Desjardins launches $150 million community recovery fund
Why It Matters
Grantmakers across Canada are launching emergency relief funds in the face of the COVID-19 pandemic’s unprecedented challenges, but few are aimed at funding long-term community recovery. Desjardins’ GoodSpark Fund is intended to do just that.
Montreal-based financial services cooperative Desjardins has launched a $150 million fund to support educational, environmental, and employment initiatives in Ontario communities affected by the COVID-19 pandemic.
Desjardins’ GoodSpark Fund is aimed at supporting both grassroots volunteer organizations and established non-profits alike, focusing on causes ranging from early childhood development to entrepreneurial development to the environment. Youth-focused projects are a major priority. But regardless of a particular project’s scope, Desjardins is looking for those that support the long-term socio-economic recovery for Ontario’s communities — and they’re looking to approve them quickly.
“Community initiatives are often the best plan of action against difficult situations like the COVID-19 crisis,” wrote Guy Cormier, Desjardins Group CEO and president, on its website. “They need our support now more than ever, whether it’s to get organizations and businesses back on their feet, jump on new development opportunities or create new partnerships.”
Any project looking for GoodSpark funding must “be socio-economic in nature, both impactful and sustainable,” according to Desjardins’s website. The project must prove that it meets a collective need for a particular community and not be used to address organizational issues from before the COVID-19 pandemic.
Billy Boucher, CEO of Caisse Desjardins Ontario Credit Union, says the credit union cooperative is especially interested in longer multi-year projects. The GoodSpark Fund’s $150 million will be distributed over the next four years, he says, so the cooperative is looking for bigger-picture initiatives centred around long-term recovery.
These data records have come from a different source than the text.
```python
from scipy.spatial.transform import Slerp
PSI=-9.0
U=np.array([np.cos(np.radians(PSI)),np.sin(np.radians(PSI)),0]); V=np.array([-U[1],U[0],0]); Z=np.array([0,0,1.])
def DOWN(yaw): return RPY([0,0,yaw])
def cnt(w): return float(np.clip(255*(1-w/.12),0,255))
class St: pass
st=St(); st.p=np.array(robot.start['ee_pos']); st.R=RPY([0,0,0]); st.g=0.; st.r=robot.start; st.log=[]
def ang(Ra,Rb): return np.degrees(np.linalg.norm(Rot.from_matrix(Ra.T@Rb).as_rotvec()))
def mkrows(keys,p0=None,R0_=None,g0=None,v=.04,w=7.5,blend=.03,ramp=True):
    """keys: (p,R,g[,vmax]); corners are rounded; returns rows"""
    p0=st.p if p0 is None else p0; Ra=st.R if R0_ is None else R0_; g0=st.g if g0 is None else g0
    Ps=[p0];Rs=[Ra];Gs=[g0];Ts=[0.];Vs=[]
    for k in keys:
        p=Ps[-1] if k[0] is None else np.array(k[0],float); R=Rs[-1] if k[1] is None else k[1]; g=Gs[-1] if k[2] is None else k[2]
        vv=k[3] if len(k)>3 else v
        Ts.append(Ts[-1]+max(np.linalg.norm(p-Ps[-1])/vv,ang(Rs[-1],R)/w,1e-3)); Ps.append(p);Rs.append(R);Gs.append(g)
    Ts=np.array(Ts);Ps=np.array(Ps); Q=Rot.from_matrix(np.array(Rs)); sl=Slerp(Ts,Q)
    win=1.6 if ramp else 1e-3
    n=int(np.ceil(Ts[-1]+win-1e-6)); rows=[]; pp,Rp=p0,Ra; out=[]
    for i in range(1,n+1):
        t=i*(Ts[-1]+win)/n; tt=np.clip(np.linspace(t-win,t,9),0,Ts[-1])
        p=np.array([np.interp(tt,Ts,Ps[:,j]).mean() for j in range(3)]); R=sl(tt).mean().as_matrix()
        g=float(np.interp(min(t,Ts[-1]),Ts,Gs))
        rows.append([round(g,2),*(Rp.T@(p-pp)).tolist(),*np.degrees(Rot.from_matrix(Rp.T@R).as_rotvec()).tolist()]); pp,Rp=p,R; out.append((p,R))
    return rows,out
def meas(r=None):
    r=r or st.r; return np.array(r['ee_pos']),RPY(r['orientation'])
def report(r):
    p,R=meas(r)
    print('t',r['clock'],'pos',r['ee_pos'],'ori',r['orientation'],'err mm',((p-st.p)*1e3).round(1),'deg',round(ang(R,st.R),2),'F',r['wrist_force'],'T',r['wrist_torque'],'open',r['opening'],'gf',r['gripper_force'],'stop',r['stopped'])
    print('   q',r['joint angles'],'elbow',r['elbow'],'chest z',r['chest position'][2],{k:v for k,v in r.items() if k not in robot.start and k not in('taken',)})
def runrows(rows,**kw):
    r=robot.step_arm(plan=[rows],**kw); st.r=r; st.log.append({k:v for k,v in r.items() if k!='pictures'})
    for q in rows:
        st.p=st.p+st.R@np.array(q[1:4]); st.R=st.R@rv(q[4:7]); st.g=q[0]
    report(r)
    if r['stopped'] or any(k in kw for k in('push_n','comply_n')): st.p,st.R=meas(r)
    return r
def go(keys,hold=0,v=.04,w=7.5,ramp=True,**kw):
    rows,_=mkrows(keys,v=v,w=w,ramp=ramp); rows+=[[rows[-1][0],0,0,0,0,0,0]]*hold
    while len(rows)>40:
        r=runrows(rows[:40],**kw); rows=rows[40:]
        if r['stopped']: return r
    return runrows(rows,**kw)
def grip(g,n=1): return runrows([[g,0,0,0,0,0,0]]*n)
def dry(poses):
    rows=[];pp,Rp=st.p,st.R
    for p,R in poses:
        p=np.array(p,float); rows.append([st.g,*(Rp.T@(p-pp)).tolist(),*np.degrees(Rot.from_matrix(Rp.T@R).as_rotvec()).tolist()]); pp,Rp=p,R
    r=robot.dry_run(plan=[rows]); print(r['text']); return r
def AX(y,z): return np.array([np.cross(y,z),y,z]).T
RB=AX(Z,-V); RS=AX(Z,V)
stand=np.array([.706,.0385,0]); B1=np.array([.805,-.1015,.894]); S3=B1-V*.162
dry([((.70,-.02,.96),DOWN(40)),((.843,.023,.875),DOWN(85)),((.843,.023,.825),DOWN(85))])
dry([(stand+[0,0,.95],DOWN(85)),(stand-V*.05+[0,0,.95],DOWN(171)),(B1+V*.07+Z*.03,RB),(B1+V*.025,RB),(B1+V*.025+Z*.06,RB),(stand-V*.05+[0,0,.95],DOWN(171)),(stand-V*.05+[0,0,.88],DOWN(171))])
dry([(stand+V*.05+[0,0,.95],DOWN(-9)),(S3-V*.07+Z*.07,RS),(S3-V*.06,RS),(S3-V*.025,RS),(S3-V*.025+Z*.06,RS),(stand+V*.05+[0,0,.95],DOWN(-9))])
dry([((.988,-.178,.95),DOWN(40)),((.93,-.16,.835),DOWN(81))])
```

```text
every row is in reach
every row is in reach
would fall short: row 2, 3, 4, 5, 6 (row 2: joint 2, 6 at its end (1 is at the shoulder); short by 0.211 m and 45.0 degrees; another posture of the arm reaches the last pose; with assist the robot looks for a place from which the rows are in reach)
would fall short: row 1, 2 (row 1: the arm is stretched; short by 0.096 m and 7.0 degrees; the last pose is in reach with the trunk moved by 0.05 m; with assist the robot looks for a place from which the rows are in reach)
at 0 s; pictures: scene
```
Desjardins’s previous community funding investments were wrapping up and Boucher says the cooperative was already considering how it could grow its community support. Then the pandemic happened — just as Desjardins finalized what its new funding model would look like for 2020. “A lot of the work had already been done and when we look back now, it’s almost as if it was custom built for what we’re living through right now,” he says. “But honestly, it wasn’t.”
Boucher says seven or eight projects have already applied for GoodSpark funding so far, but he’s hoping for more applications – and the cooperative’s liaison committees are scouting for potential grantees across Ontario. “They’re out in the community knocking on doors – virtually, these days,” Boucher says. “But they’re finding some very, very interesting projects that we’re seriously looking at as well.”
The GoodSpark Fund is just one of several recent announcements by major corporate grantmakers looking to support the social impact world in the aftermath of the COVID-19 pandemic, an incredibly difficult time for the sector. Earlier this month, the Ontario Trillium Foundation announced the Resilient Communities Fund, an $80 million pool of money to help organizations adapt their programming and purchase PPE. Meanwhile, the Indigenous People’s Resilience Fund also recently launched its first round of resiliency funding for Indigenous communities in need of help during the pandemic.
The GoodSpark Fund has no application deadline. Boucher says the cooperative is considering funding requests on a rolling basis. Even organizations who aren’t Desjardins customers are welcome to submit projects for consideration.
“If you have a project that is going to be beneficial to your community, and specifically those catering to youth or one of the other key areas that we’re looking to focus on – by all means, come to us,” he says. “Let’s see if there’s a fit.”